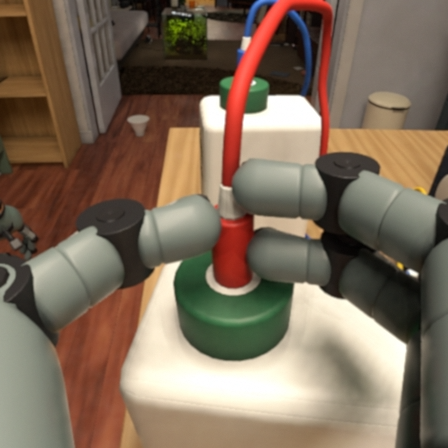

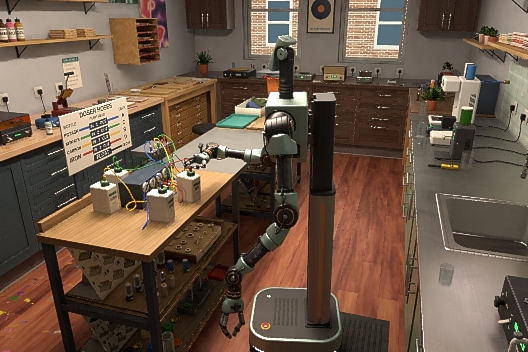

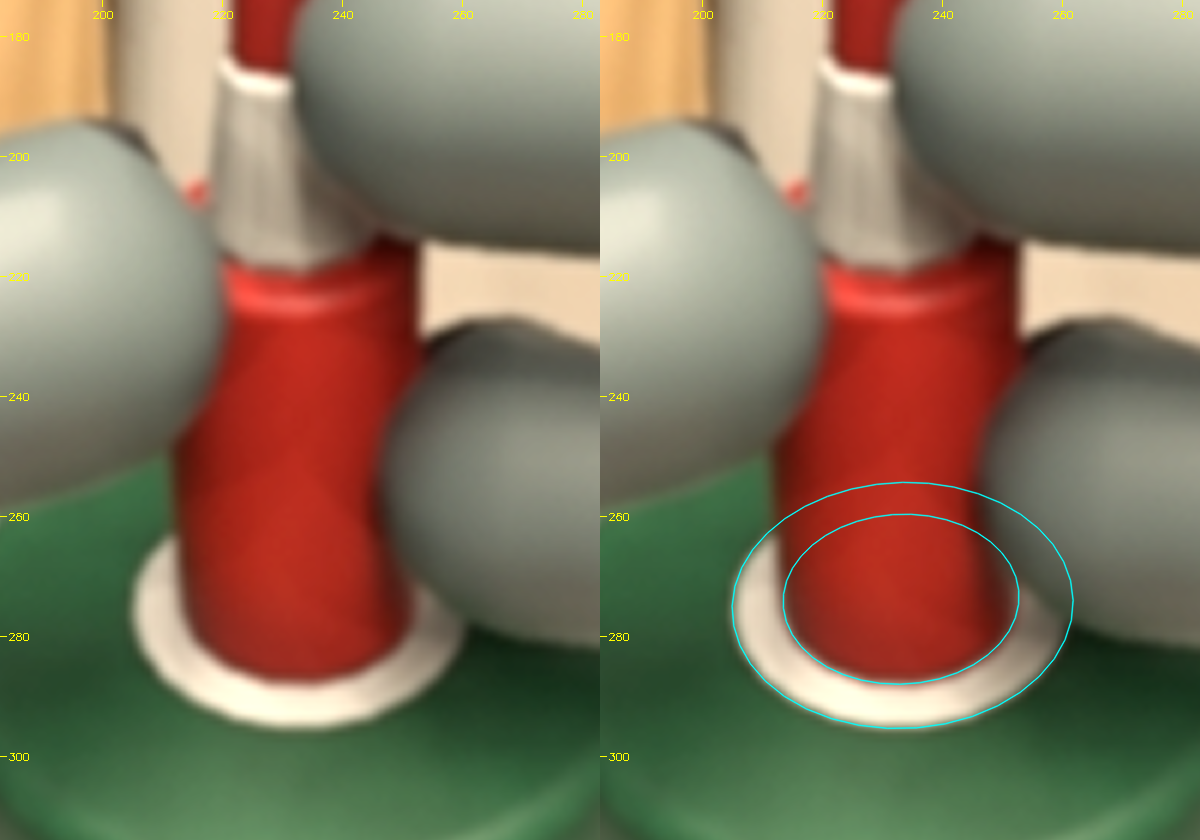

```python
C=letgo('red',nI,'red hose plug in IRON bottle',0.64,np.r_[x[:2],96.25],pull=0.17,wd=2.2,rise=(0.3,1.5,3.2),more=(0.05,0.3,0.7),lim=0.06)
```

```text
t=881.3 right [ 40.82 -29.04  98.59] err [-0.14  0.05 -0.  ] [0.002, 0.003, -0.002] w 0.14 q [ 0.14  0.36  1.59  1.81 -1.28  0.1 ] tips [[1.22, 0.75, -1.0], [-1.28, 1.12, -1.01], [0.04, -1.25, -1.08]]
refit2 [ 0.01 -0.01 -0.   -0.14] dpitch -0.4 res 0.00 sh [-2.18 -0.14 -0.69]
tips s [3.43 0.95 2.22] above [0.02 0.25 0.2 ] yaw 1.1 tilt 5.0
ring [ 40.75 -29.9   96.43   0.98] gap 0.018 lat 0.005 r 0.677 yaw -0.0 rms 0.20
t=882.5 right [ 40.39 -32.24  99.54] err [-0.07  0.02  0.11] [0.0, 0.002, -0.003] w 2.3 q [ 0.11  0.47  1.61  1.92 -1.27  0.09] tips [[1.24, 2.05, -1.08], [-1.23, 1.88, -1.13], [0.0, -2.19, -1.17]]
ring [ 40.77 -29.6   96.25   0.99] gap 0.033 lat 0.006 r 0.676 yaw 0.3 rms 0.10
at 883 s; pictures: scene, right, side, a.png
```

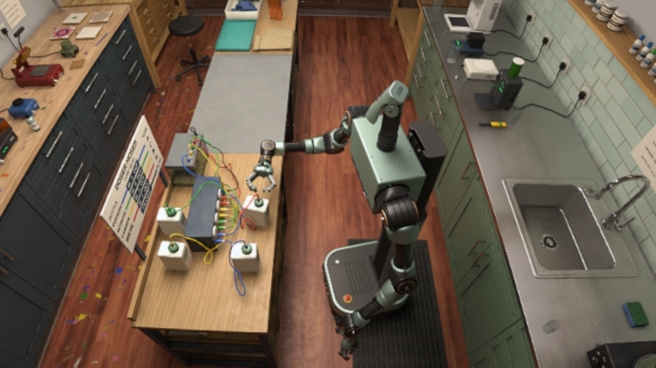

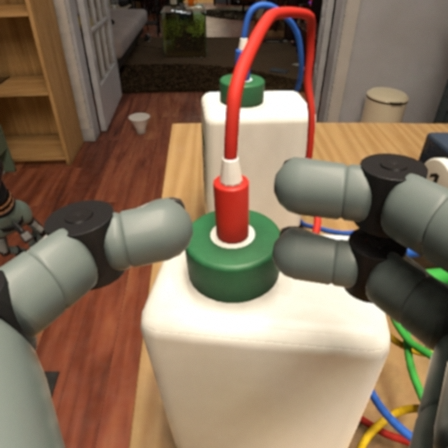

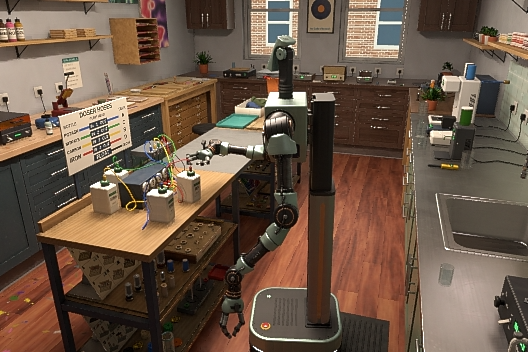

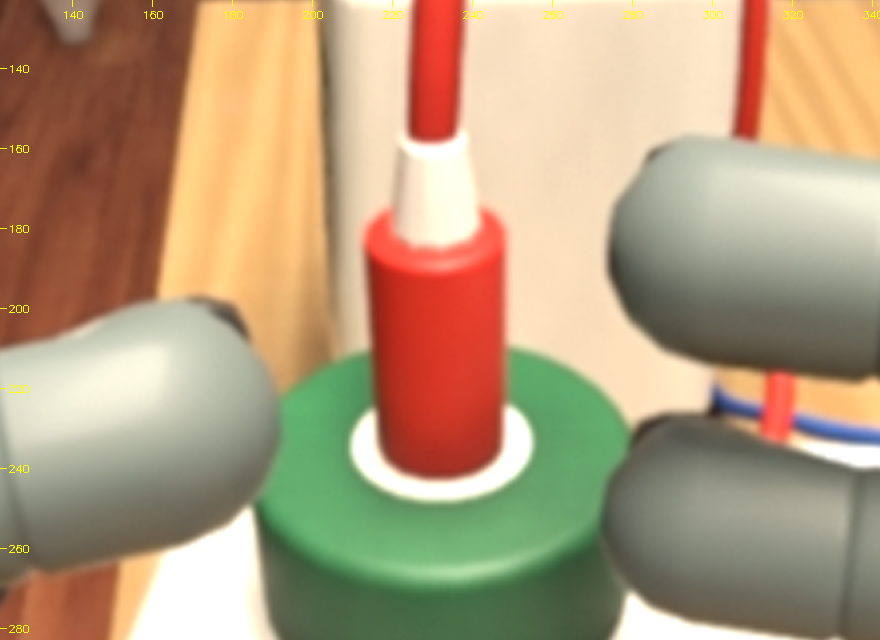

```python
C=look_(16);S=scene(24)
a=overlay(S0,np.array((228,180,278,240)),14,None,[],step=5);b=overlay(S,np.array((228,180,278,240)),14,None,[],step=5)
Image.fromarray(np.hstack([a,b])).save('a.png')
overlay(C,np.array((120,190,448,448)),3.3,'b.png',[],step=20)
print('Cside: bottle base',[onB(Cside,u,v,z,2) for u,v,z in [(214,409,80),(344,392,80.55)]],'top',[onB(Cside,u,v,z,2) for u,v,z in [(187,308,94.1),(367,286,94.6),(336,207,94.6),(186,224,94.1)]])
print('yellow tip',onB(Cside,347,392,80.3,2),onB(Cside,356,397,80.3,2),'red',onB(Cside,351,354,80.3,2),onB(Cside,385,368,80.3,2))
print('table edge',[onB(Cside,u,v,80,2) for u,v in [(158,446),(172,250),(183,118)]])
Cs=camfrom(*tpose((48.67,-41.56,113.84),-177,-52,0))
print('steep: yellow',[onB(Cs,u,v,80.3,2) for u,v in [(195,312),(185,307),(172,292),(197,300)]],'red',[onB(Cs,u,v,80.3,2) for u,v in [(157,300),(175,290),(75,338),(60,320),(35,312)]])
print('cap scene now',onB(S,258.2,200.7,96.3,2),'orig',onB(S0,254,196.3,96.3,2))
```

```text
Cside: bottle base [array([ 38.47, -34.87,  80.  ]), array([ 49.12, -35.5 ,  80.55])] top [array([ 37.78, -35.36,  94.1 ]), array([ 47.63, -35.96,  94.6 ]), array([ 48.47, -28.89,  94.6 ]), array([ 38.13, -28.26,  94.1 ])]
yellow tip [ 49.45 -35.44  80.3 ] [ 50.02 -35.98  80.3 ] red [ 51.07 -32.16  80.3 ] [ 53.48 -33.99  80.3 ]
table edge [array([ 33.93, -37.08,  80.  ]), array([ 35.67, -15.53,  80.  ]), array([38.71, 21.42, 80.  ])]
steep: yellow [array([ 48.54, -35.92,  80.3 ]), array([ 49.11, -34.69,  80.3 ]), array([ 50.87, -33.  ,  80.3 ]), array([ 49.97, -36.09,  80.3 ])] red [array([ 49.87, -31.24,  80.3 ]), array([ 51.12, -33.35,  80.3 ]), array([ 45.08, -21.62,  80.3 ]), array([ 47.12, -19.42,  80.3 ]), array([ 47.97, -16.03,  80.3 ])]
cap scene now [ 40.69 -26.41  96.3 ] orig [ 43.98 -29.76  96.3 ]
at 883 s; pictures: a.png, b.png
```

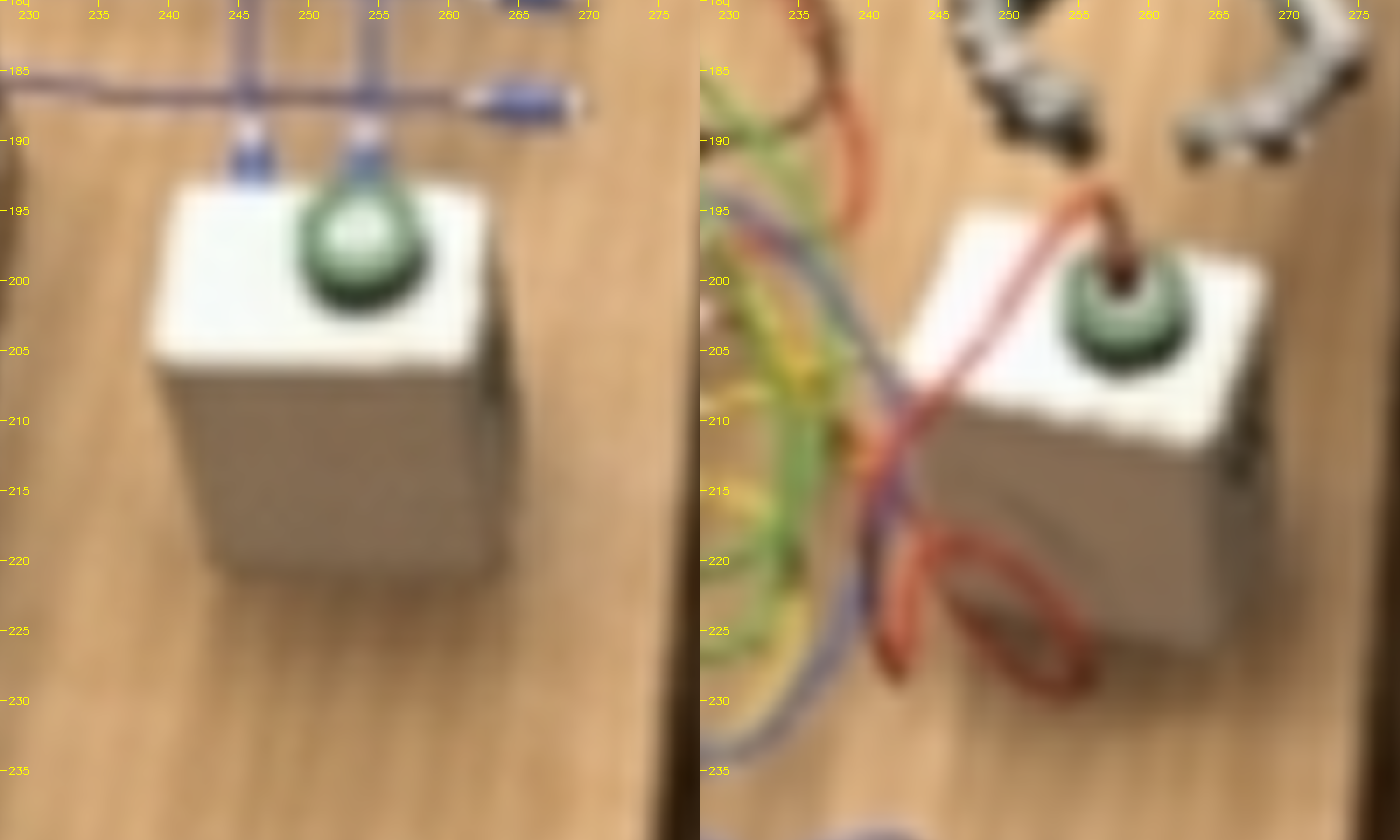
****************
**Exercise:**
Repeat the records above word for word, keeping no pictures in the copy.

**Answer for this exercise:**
```python
C=letgo('red',nI,'red hose plug in IRON bottle',0.64,np.r_[x[:2],96.25],pull=0.17,wd=2.2,rise=(0.3,1.5,3.2),more=(0.05,0.3,0.7),lim=0.06)
```

```text
t=881.3 right [ 40.82 -29.04  98.59] err [-0.14  0.05 -0.  ] [0.002, 0.003, -0.002] w 0.14 q [ 0.14  0.36  1.59  1.81 -1.28  0.1 ] tips [[1.22, 0.75, -1.0], [-1.28, 1.12, -1.01], [0.04, -1.25, -1.08]]
refit2 [ 0.01 -0.01 -0.   -0.14] dpitch -0.4 res 0.00 sh [-2.18 -0.14 -0.69]
tips s [3.43 0.95 2.22] above [0.02 0.25 0.2 ] yaw 1.1 tilt 5.0
ring [ 40.75 -29.9   96.43   0.98] gap 0.018 lat 0.005 r 0.677 yaw -0.0 rms 0.20
t=882.5 right [ 40.39 -32.24  99.54] err [-0.07  0.02  0.11] [0.0, 0.002, -0.003] w 2.3 q [ 0.11  0.47  1.61  1.92 -1.27  0.09] tips [[1.24, 2.05, -1.08], [-1.23, 1.88, -1.13], [0.0, -2.19, -1.17]]
ring [ 40.77 -29.6   96.25   0.99] gap 0.033 lat 0.006 r 0.676 yaw 0.3 rms 0.10
at 883 s; pictures: scene, right, side, a.png
```





```python
C=look_(16);S=scene(24)
a=overlay(S0,np.array((228,180,278,240)),14,None,[],step=5);b=overlay(S,np.array((228,180,278,240)),14,None,[],step=5)
Image.fromarray(np.hstack([a,b])).save('a.png')
overlay(C,np.array((120,190,448,448)),3.3,'b.png',[],step=20)
print('Cside: bottle base',[onB(Cside,u,v,z,2) for u,v,z in [(214,409,80),(344,392,80.55)]],'top',[onB(Cside,u,v,z,2) for u,v,z in [(187,308,94.1),(367,286,94.6),(336,207,94.6),(186,224,94.1)]])
print('yellow tip',onB(Cside,347,392,80.3,2),onB(Cside,356,397,80.3,2),'red',onB(Cside,351,354,80.3,2),onB(Cside,385,368,80.3,2))
print('table edge',[onB(Cside,u,v,80,2) for u,v in [(158,446),(172,250),(183,118)]])
Cs=camfrom(*tpose((48.67,-41.56,113.84),-177,-52,0))
print('steep: yellow',[onB(Cs,u,v,80.3,2) for u,v in [(195,312),(185,307),(172,292),(197,300)]],'red',[onB(Cs,u,v,80.3,2) for u,v in [(157,300),(175,290),(75,338),(60,320),(35,312)]])
print('cap scene now',onB(S,258.2,200.7,96.3,2),'orig',onB(S0,254,196.3,96.3,2))
```

```text
Cside: bottle base [array([ 38.47, -34.87,  80.  ]), array([ 49.12, -35.5 ,  80.55])] top [array([ 37.78, -35.36,  94.1 ]), array([ 47.63, -35.96,  94.6 ]), array([ 48.47, -28.89,  94.6 ]), array([ 38.13, -28.26,  94.1 ])]
yellow tip [ 49.45 -35.44  80.3 ] [ 50.02 -35.98  80.3 ] red [ 51.07 -32.16  80.3 ] [ 53.48 -33.99  80.3 ]
table edge [array([ 33.93, -37.08,  80.  ]), array([ 35.67, -15.53,  80.  ]), array([38.71, 21.42, 80.  ])]
steep: yellow [array([ 48.54, -35.92,  80.3 ]), array([ 49.11, -34.69,  80.3 ]), array([ 50.87, -33.  ,  80.3 ]), array([ 49.97, -36.09,  80.3 ])] red [array([ 49.87, -31.24,  80.3 ]), array([ 51.12, -33.35,  80.3 ]), array([ 45.08, -21.62,  80.3 ]), array([ 47.12, -19.42,  80.3 ]), array([ 47.97, -16.03,  80.3 ])]
cap scene now [ 40.69 -26.41  96.3 ] orig [ 43.98 -29.76  96.3 ]
at 883 s; pictures: a.png, b.png
```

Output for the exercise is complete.